Valor econômico, v. 17, n. 4115, 20/10/2016. Política, p. A8

Colaboração atingiria núcleo do governo

Ligações de Cunha com operador e ex-presidente de empreiteira podem comprometer aliados

Por: André Guilherme Vieira

 

Implicado por evidências de envolvimento em corrupção e agora preso preventivamente por decisão do juiz federal Sergio Moro, o ex-deputado Eduardo Cunha (PMDB-RJ) passou ao rol dos delatores em potencial da Operação Lava-Jato por dispor de informações que poderiam envolver nas investigações integrantes do núcleo pemedebista do governo Michel Temer, como o ministro da secretaria de Governo Geddel Vieira Lima; o secretário executivo do Programa de Parcerias de Investimentos, Moreira Franco; e o ministro dos Esportes Leonardo Picciani.

No pedido de prisão do ex-presidente da Câmara, os procuradores da República justificam a necessidade de encarcerá-lo e sinalizam interesse na colaboração de Cunha. "Boa parte do produto [da corrupção] e dos agentes públicos beneficiários de seus crimes ainda não são conhecidos".

No mesmo pedido, o Ministério Público Federal (MPF) destaca que o ex-parlamentar, mesmo afastado do cargo e sem mandato, "ainda mantém influência nos seus correligionários, tendo participado de indicações de cargos políticos do governo Temer".

Os investigadores mencionam que, ao assumir a Presidência, em maio, Temer nomeou um aliado de Cunha para o ministério dos Transportes, o deputado Mauricio Quintela (PR-AL), "que havia votado em favor de Eduardo Cunha no Conselho de Ética", destacam.

Um dos eixos que podem ser explorados caso o ex-deputado colabore é em relação às mensagens trocadas com o ex-presidente da Andrade Gutierrez Otávio Azevedo, que já confessou corrupção em delação premiada.

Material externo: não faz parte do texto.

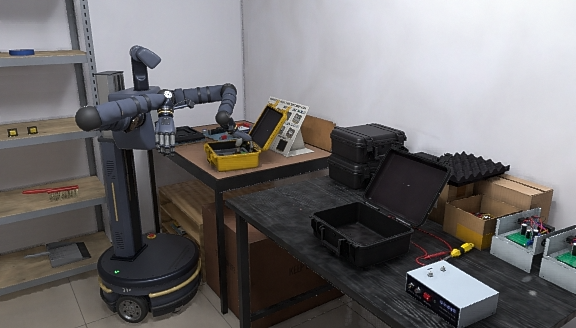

Documentos apreendidos e relatos de delatores da Lava-Jato apontam para uma relação de proximidade de Cunha com Azevedo. Em mensagens telefônicas trocadas em julho de 2014 e encontradas em celulares apreendidos pela PF, Cunha forneceu a Otávio Azevedo dados da conta de campanha de Henrique Eduardo Alves, ex-ministro do Turismo de Temer, que foi candidato derrotado ao governo do Rio Grande do Norte. A Andrade Gutierrez doou R$ 100 mil àquela campanha de Alves, segundo a Justiça Eleitoral.

A Procuradoria Geral da República (PGR) afirma que a empreiteira Carioca Engenharia fez pagamentos indevidos em uma conta secreta na Suíça que teria Alves como beneficiário. Os repasses teriam sido orientados por Cunha, segundo a PGR.

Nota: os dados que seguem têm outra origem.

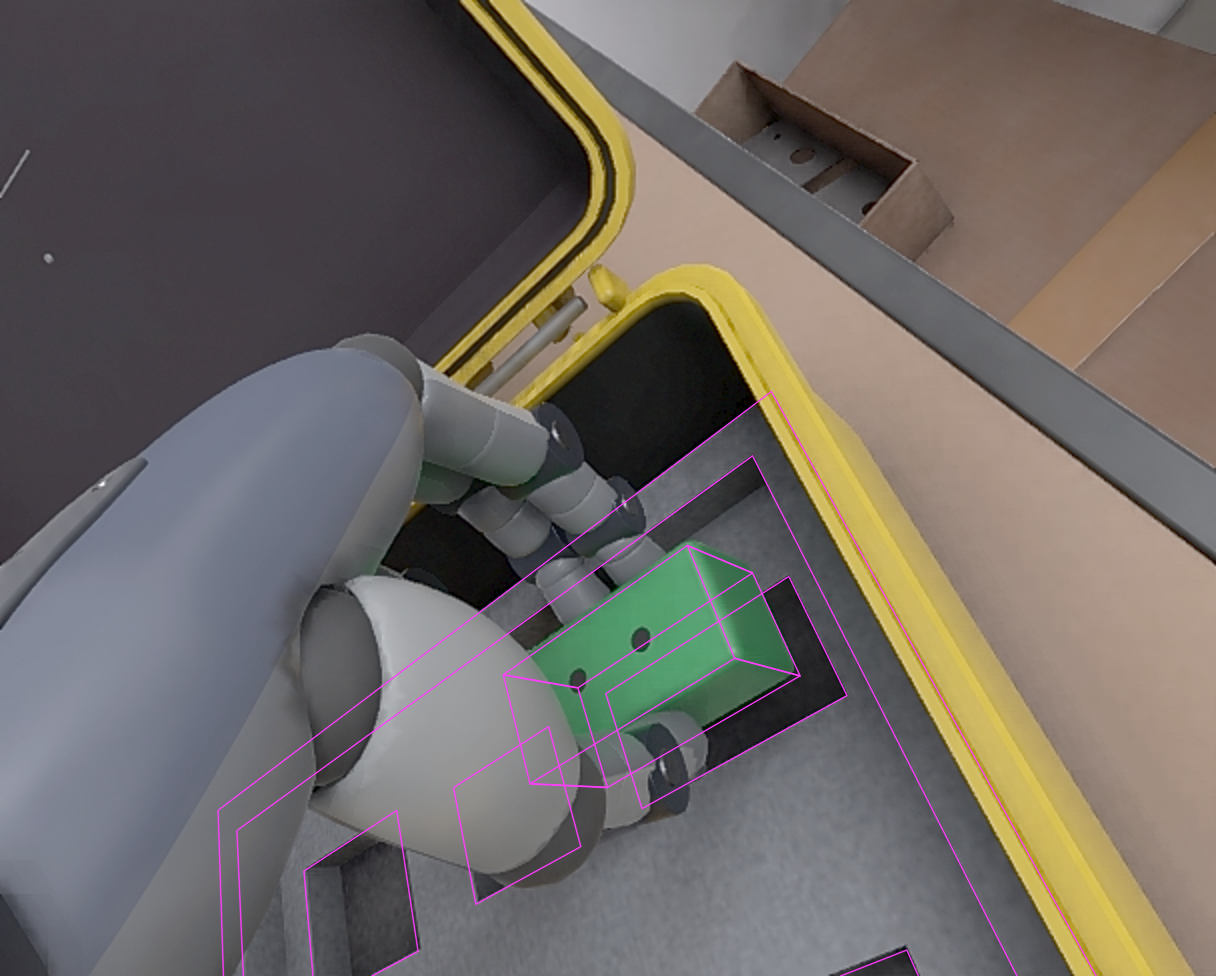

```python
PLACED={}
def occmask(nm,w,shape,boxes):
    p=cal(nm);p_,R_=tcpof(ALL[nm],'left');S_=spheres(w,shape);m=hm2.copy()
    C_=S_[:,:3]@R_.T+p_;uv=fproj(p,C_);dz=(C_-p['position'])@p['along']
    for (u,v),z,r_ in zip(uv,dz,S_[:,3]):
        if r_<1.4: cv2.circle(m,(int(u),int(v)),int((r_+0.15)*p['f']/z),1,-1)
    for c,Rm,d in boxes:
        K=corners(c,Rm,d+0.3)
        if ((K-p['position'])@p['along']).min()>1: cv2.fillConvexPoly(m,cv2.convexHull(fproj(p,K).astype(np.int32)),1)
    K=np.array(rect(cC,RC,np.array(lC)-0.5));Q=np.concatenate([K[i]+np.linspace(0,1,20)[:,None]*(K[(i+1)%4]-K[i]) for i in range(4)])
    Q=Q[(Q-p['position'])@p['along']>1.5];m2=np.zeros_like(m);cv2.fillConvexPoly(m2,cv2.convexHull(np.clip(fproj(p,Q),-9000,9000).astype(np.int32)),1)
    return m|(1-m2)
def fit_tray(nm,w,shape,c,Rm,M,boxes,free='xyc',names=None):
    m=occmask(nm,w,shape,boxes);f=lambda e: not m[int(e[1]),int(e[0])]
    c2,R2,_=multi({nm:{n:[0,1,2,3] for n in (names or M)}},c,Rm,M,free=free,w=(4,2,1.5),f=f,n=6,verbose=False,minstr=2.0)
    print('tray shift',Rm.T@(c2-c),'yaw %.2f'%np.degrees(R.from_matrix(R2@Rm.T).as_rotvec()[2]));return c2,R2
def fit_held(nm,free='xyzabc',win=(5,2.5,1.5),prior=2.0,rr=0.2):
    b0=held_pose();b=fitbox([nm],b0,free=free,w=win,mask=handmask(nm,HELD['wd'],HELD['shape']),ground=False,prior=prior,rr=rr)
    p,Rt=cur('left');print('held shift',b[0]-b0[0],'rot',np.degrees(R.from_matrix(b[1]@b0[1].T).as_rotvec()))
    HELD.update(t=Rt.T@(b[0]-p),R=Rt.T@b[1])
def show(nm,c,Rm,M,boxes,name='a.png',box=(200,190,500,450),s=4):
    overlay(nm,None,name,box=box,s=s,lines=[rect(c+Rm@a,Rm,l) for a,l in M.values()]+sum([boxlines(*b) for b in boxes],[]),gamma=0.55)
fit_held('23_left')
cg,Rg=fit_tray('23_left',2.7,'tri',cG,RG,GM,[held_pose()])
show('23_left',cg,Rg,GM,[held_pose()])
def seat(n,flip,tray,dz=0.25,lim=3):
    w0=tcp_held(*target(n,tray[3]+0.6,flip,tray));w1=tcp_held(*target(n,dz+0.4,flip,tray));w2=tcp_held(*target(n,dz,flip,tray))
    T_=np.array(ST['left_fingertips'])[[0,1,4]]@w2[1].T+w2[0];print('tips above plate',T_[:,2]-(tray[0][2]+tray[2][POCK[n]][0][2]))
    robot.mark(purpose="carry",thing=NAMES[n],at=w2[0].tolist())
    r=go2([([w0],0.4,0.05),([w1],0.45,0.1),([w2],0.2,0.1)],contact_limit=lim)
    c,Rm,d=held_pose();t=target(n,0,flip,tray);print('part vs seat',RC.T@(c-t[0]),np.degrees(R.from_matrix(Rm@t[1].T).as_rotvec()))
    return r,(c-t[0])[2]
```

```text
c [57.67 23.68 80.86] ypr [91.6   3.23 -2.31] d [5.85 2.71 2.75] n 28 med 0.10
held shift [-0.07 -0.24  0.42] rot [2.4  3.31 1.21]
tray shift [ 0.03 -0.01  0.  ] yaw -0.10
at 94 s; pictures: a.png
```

Também foi Cunha quem indicou o agora delator Fábio Cleto para a vice-presidência de Fundos e Loterias da Caixa em 2011, durante o governo Dilma Rousseff. A nomeação foi avalizada por Henrique Eduardo Alves, então líder do PMDB na Câmara.

Na delação, Cleto disse que se encontrou com representantes das empreiteiras do consórcio para revitalização do Porto Maravilha, obra de urbanização no Rio de janeiro, tocada pela Odebrecht, OAS e Carioca Engenharia, em um hotel de São Paulo.

Cunha orientou Cleto a encaminhar projeto de captação de recursos do FI-FGTS. A Caixa adquiriu os títulos criados para execução do projeto, no valor de R$ 3,5 bilhões. Segundo a delação dos donos da Carioca Engenharia, foi necessário pagar propina de R$ 52 milhões para garantir a liberação do dinheiro.

No caso de Moreira Franco, Cunha teria dito a interlocutores que teria sido ele o responsável pela montagem da operação de financiamento que envolveu a obra do Porto Maravilha.

Fábio Cleto também foi o responsável por entregar o doleiro acusado de ser o operador financeiro de Cunha, Lúcio Funaro, preso na Operação Sépsis.

Cunha poderia esclarecer a natureza do relacionamento mantido por Funaro com Geddel Vieira Lima. O secretário de governo de Temer já confirmou ter mantido encontros de "cortesia" com o operador de Cunha em Brasília e em São Paulo. Geddel foi vice-presidente da Caixa de março de 2011 a dezembro de 2013.

No caso de Leonardo Picciani, uma ex-executiva da Carioca Engenharia relatou, em âmbito de acordo de leniência da empresa, que uma empresa da família Picciani teria praticado caixa dois por meio da comercialização de gado.